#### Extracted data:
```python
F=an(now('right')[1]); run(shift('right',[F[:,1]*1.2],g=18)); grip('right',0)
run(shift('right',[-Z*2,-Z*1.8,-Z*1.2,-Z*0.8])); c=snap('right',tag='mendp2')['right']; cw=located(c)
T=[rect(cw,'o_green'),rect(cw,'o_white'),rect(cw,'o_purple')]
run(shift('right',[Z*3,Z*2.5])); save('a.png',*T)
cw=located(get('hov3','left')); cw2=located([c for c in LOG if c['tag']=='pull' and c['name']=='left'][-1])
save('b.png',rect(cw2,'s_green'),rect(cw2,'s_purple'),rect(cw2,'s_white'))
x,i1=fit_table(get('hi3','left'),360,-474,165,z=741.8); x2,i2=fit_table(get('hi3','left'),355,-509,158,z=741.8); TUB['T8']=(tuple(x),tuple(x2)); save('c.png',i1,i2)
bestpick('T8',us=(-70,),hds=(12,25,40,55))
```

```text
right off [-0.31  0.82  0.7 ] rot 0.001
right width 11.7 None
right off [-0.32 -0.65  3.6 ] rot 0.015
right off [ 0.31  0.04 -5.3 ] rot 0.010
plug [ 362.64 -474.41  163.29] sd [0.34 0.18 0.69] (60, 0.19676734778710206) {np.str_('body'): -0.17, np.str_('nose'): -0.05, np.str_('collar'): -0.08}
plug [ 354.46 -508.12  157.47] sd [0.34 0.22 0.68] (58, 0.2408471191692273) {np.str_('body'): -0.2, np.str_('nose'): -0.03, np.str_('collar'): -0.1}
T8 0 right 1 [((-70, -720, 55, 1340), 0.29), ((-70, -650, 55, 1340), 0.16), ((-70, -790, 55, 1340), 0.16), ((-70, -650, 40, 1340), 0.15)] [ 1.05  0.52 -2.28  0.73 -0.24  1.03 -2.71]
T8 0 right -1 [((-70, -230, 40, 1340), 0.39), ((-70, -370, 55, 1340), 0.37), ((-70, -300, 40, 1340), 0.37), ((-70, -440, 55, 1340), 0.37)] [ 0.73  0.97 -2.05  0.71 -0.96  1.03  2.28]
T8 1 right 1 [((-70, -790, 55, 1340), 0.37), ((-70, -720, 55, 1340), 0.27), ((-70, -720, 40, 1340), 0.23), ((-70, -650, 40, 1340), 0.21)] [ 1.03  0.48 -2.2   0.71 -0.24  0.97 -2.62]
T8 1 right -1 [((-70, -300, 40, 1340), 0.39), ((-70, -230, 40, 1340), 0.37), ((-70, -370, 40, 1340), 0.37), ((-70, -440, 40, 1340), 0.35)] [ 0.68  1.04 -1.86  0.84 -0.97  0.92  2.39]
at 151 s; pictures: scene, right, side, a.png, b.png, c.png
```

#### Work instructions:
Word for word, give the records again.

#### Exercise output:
```python
F=an(now('right')[1]); run(shift('right',[F[:,1]*1.2],g=18)); grip('right',0)
run(shift('right',[-Z*2,-Z*1.8,-Z*1.2,-Z*0.8])); c=snap('right',tag='mendp2')['right']; cw=located(c)
T=[rect(cw,'o_green'),rect(cw,'o_white'),rect(cw,'o_purple')]
run(shift('right',[Z*3,Z*2.5])); save('a.png',*T)
cw=located(get('hov3','left')); cw2=located([c for c in LOG if c['tag']=='pull' and c['name']=='left'][-1])
save('b.png',rect(cw2,'s_green'),rect(cw2,'s_purple'),rect(cw2,'s_white'))
x,i1=fit_table(get('hi3','left'),360,-474,165,z=741.8); x2,i2=fit_table(get('hi3','left'),355,-509,158,z=741.8); TUB['T8']=(tuple(x),tuple(x2)); save('c.png',i1,i2)
bestpick('T8',us=(-70,),hds=(12,25,40,55))
```

```text
right off [-0.31  0.82  0.7 ] rot 0.001
right width 11.7 None
right off [-0.32 -0.65  3.6 ] rot 0.015
right off [ 0.31  0.04 -5.3 ] rot 0.010
plug [ 362.64 -474.41  163.29] sd [0.34 0.18 0.69] (60, 0.19676734778710206) {np.str_('body'): -0.17, np.str_('nose'): -0.05, np.str_('collar'): -0.08}
plug [ 354.46 -508.12  157.47] sd [0.34 0.22 0.68] (58, 0.2408471191692273) {np.str_('body'): -0.2, np.str_('nose'): -0.03, np.str_('collar'): -0.1}
T8 0 right 1 [((-70, -720, 55, 1340), 0.29), ((-70, -650, 55, 1340), 0.16), ((-70, -790, 55, 1340), 0.16), ((-70, -650, 40, 1340), 0.15)] [ 1.05  0.52 -2.28  0.73 -0.24  1.03 -2.71]
T8 0 right -1 [((-70, -230, 40, 1340), 0.39), ((-70, -370, 55, 1340), 0.37), ((-70, -300, 40, 1340), 0.37), ((-70, -440, 55, 1340), 0.37)] [ 0.73  0.97 -2.05  0.71 -0.96  1.03  2.28]
T8 1 right 1 [((-70, -790, 55, 1340), 0.37), ((-70, -720, 55, 1340), 0.27), ((-70, -720, 40, 1340), 0.23), ((-70, -650, 40, 1340), 0.21)] [ 1.03  0.48 -2.2   0.71 -0.24  0.97 -2.62]
T8 1 right -1 [((-70, -300, 40, 1340), 0.39), ((-70, -230, 40, 1340), 0.37), ((-70, -370, 40, 1340), 0.37), ((-70, -440, 40, 1340), 0.35)] [ 0.68  1.04 -1.86  0.84 -0.97  0.92  2.39]
at 151 s; pictures: scene, right, side, a.png, b.png, c.png
```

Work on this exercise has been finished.